One of the things I enjoy most about the read-a-thon happens before the event even starts: the lists. Readers, old and new, to the event makes list of recommendations, books they’re thinking about reading, and what-not. So once I found out the read-a-thon’s official date, I asked a few bloggers for a list of recommendations for the event. One of the bloggers who answered my pleas was Ari from Reading in Color. Ari is a teen blogger who writes great reviews, adding tons of books to my TBR list every week. Here’s eleven books that she thinks are perfect for the read-a-thon:
I tried to include something for everyone, the funny, the sad, the romantic, the historical (no paranormal though!).
1. A Wish After Midnight by Zetta Elliot. 272 pages. Beautiful book. Time travel from 2001 back to 1863 Brooklyn, right before the Draft Riots.
2. My Most Excellent Year: A Novel of Love, Mary Poppins and Fenway Park by Steve Kluger. 416 pages. I just finished this one and it’s long but it’s so funny and sweet that it will fly by! I didn’t want this book to end (except for all the Red Sox references, boo. Go Yankees!)
3. Saving Maddie by Varian Johnson. 240 pages. Should you try and save someone who does not want to be saved? Presents a complex issue in a non-preachy manner with moments of lightheartedness mixed in.
4. Gringolandia by Lyn Miller-Lachmann. 250 pages. A sad but powerful story. This book shows how the torture of a family member affects not only that family member, but the whole family. I loved how Daniel was nonchalant about Chile. He didn’t have any desire to go back. His girlfriend, Courtney on the other hand, is very passionate about getting rid of Pinochet and she wants to visit Chile and fight in the revolution. An interesting clash of personalities.

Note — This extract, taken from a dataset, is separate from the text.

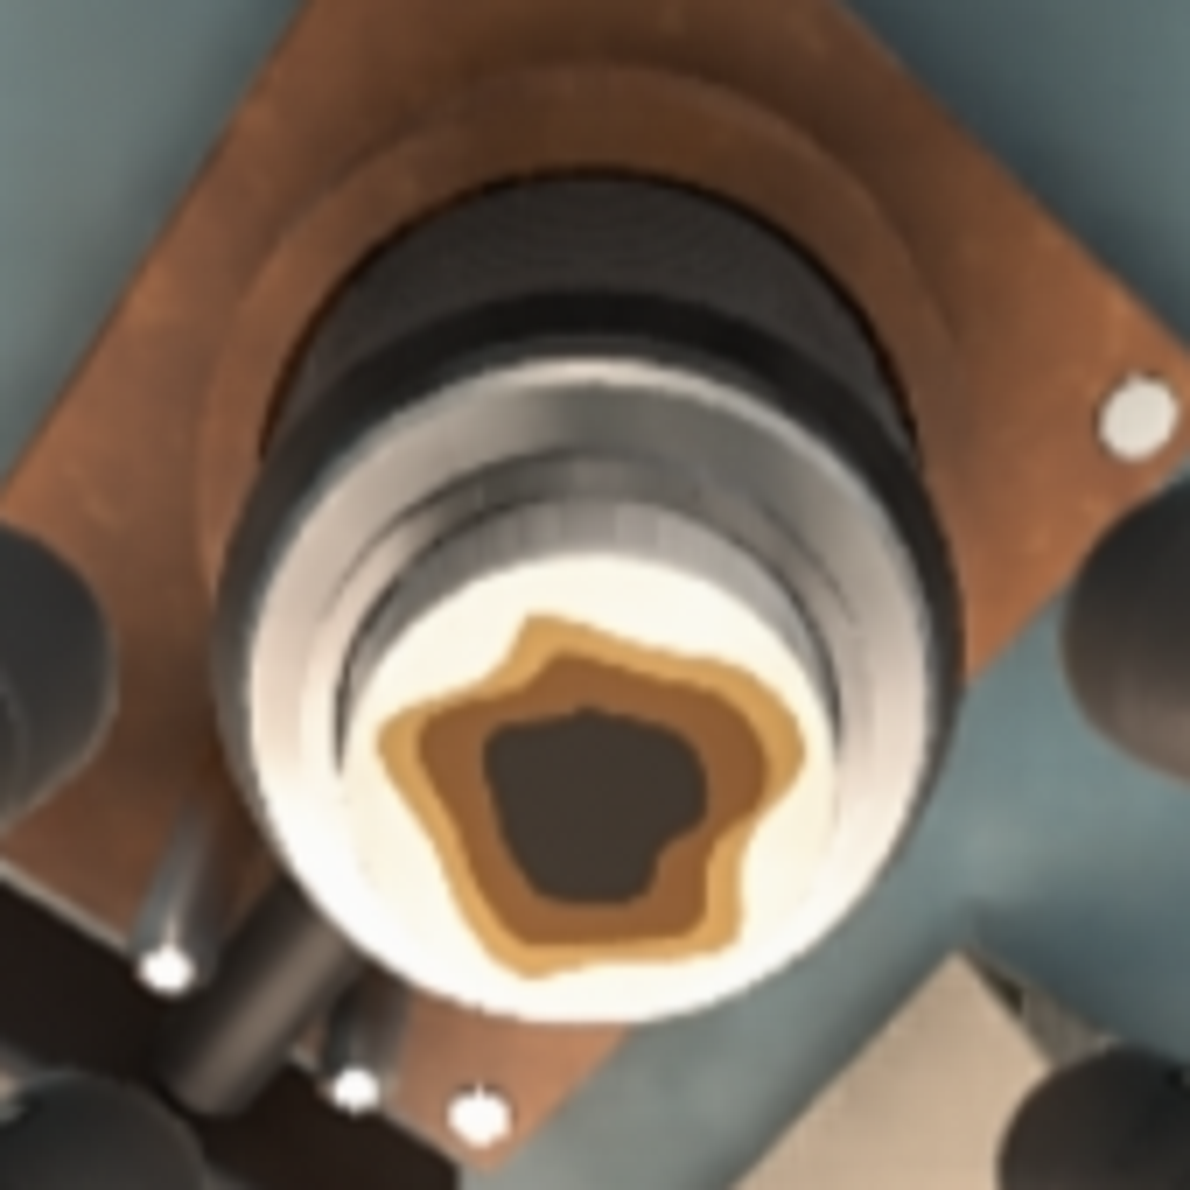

5. The Great Call of China by Cynthea Liu. 224 pages.More than a quick, cute read, it delves into the complex issue of China and adoption. I also loved how this book featured Asian characters who went beyond the “quiet, only booksmart nerd” stereotype. So much more than that.
6. Whale Talk by Chris Crutcher. 304 pages. I dare you to read this and not cry (I NEVER cy when I read a book, this book made me cry.) I really connected with the main character, T.J. and he’s one of my all time favorite YA guy protagonists) You will laugh through the tears.
7. Does My Head Look Big in This? by Randa Abdel-Fattah. 368 pages. This is the first book I read in my first ever read-a-thon. It was an excellent choice as everyone was asleep at my house, the quiet was lulling me to sleep until I really got into this book. I laughed through the whole thing. This book explains why a Muslim teenager would wear a hijab (as an ignorant Western teenager I thought it was because she was forced to and that it restricted her freedom, but that is not always the case. Amal, the main character, chooses to wear the hijab to express her faith. She’s awesome)
8. It Chicks by Tia Williams. 304 pages. Some typos and the writing isn’t the best, but if you love reading about those in the performing arts (think Fame) then you will love this book. As a dancer, I really enjoyed this book. It’s definitely more for teens though, adults may or may not miss out on the pop culture references (although there are some references to the 80s and I may have missed some). Good chick lit.
9. The Kayla Chronicles by Sherri Winston. 188 pages. For all those who are feminists and for those who don’t know what a feminist is or if they want to be one. Kayla starts out a determined feminist, then she starts wavering once she makes her school’s dance team the Lady Lions who are “glammed up dance divas.” Kayla isn’t sure if she can love shoes, dancing and still call herself a feminist. She has a wicked tongue and makes up her own words that are quite creative.
10. If You Come Softly by Jacqueline Woodson. 208 pages. A love story between a Black guy and a Jewish girl. It’s sad. It’s lovely. And way too short.
11. The God Box by Alex Sanchez. 272 pages. While at times it doesn’t read like fiction and seems to be information overload, it presents a very interesting counterargument to the statement that you can’t be GLBT and Christian.
I wish everyone happy reading on the read-a-thon!